A terrorist attack on Tuesday at a synagogue in Har Nof in West Jerusalem killed five people, including three U.S. citizens, and injured several others. The Popular Front for the Liberation of Palestine (PFLP) – one of six active designated foreign terrorist organizations – has claimed responsibility, though this remains unverified. This attack is in addition to several acts of violence which have taken place in the past two months in and around Jerusalem and Tel Aviv. Each of these attacks occurred at a soft target. We have no information that any of the American victims were targeted because they were American citizens.

Today’s incident differs from recent attacks, potentially demonstrating low-level coordination to attack a pre-identified soft target as opposed to an opportunistic random act of violence. While we cannot predict where and when attacks may take place, we have consistently seen a cycle of violence in East Jerusalem neighborhoods following incidents like the one today.

In addition, U.S. government officials are restricted from using the Jerusalem Light Rail north of French Hill through December 23 at 6:00 p.m.

The current dynamic security environment underscores the importance of situational awareness, especially in crowded public places that may have minimal overt police presence. We advise that you monitor local media outlets for current information.

What is a Soft Target?

The State Department considers soft targets to include places where people live, congregate, shop or visit, including hotels, clubs, restaurants, shopping centers, identifiable Western businesses, housing compounds, transportation systems, places of worship, schools, or public recreation events, often with little or no security presence.

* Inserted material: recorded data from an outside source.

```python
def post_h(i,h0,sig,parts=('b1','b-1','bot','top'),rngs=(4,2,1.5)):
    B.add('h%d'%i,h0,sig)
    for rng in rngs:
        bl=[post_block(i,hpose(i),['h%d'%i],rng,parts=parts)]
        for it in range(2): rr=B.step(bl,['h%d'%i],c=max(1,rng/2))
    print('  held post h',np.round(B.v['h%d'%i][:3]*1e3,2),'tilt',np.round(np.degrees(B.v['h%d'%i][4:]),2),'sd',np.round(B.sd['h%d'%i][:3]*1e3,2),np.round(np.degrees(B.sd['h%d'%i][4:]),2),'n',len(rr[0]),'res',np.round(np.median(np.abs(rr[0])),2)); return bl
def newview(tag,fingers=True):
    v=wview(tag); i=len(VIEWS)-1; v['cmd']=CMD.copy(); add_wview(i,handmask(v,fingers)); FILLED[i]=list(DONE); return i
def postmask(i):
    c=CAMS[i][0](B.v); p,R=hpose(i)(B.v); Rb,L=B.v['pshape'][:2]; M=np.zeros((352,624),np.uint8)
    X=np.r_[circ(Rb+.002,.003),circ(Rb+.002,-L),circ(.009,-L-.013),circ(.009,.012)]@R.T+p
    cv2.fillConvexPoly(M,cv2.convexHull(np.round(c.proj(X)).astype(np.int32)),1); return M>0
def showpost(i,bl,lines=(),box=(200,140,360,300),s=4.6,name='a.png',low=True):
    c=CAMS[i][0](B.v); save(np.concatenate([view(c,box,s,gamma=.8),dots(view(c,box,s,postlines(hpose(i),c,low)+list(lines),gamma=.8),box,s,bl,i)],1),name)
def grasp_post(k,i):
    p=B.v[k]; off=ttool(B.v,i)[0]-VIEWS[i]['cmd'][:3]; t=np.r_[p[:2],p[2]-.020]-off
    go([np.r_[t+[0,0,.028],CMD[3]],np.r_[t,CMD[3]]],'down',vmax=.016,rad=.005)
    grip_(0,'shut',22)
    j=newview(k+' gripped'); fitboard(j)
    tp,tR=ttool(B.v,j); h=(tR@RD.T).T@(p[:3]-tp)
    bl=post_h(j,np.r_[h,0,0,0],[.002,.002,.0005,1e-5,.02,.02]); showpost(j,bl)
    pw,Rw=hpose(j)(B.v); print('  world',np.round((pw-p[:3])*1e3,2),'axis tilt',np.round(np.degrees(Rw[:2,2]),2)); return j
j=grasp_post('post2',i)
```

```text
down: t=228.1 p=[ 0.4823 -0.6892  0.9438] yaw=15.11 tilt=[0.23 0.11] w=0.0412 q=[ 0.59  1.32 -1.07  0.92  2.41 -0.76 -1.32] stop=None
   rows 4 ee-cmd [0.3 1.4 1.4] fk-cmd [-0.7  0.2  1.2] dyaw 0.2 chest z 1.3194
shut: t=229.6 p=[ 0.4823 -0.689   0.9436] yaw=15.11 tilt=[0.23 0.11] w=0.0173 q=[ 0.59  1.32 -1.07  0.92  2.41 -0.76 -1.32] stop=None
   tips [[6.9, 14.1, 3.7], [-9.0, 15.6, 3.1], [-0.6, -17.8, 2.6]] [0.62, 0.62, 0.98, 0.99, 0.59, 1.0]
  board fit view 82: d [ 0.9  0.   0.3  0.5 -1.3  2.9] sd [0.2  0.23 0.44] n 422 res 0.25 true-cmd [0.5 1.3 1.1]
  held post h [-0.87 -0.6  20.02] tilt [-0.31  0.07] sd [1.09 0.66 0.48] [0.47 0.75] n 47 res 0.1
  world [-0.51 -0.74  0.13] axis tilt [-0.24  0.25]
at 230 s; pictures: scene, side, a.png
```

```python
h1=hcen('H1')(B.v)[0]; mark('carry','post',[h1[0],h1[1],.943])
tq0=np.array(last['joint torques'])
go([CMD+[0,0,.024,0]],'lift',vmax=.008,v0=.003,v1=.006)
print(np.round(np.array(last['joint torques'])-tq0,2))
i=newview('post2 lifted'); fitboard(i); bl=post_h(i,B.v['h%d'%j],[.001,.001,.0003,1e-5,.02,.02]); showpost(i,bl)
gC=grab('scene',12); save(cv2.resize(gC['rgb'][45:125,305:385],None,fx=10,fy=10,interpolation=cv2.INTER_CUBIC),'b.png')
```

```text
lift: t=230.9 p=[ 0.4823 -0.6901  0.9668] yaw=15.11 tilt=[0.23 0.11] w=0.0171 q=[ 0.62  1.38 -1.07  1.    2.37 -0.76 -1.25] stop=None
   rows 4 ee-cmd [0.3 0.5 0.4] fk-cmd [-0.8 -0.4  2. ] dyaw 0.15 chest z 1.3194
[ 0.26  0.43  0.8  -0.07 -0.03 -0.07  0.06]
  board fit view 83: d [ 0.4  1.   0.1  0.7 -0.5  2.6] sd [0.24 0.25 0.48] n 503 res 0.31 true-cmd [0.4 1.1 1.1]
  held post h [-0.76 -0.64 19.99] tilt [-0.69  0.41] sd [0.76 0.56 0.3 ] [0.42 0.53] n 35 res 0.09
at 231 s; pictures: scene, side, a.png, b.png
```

Making Yourself a Harder Target

We advise taking steps to make yourself a “harder target” and raise your situational awareness when frequenting these areas; make your routes, arrival and departure times unpredictable, ensure a colleague, friend or family member is aware of your travel, and report suspicious activity to local authorities.

We strongly recommend that U.S. citizens traveling to or residing in Israel, Jerusalem, the West Bank, and Gaza enroll in the Department of State’s Smart Traveler Enrollment Program (STEP) . STEP enrollment gives you the latest security updates, and makes it easier for the U.S. embassy or nearest U.S. consulate to contact you in an emergency. If you don’t have Internet access, enroll directly with the nearest U.S. embassy or consulate.

Regularly monitor the State Department’s website, where you can find current Travel Warnings (including the Travel Warning for Israel, the West Bank, and Gaza), Travel Alerts, and the Worldwide Caution.  Read the Country Specific Information for Israel, the West Bank, and Gaza. For additional information, refer to “Traveler’s Checklist” on the State Department’s website.
***

Israeli Prime Minister, Benjamin Netanyahu has vowed revenge on the Palestinians responsible for the attack on the Jerusalem synagogue, pledging to demolish the homes of the men involved.

Speaking just hours after the attack, which claimed the lives of five people, he said he would ‘settle the score with every terrorist’, claiming those who wanted to force the Israeli people out of Jerusalem would not succeed.

He said: ‘We are in a battle over Jerusalem, our eternal capital.’

Addressing the nation, Mr Nethanyahu said: ‘We are at the height of an ongoing terror attack focused on Jerusalem.

‘This evening, I ordered the destruction of the houses of the Palestinians who carried out this massacre and to speed up the demolition of those who carried out previous attack.’

He said: ‘Citizens of Israel, I call on you to demonstrate great vigilance and to respect the law because the state will bring to justice all the terrorists and those who dispatch them.

‘It is forbidden for anyone to take the law into their own hands, even if tempers are high and even if you’re burning with anger.”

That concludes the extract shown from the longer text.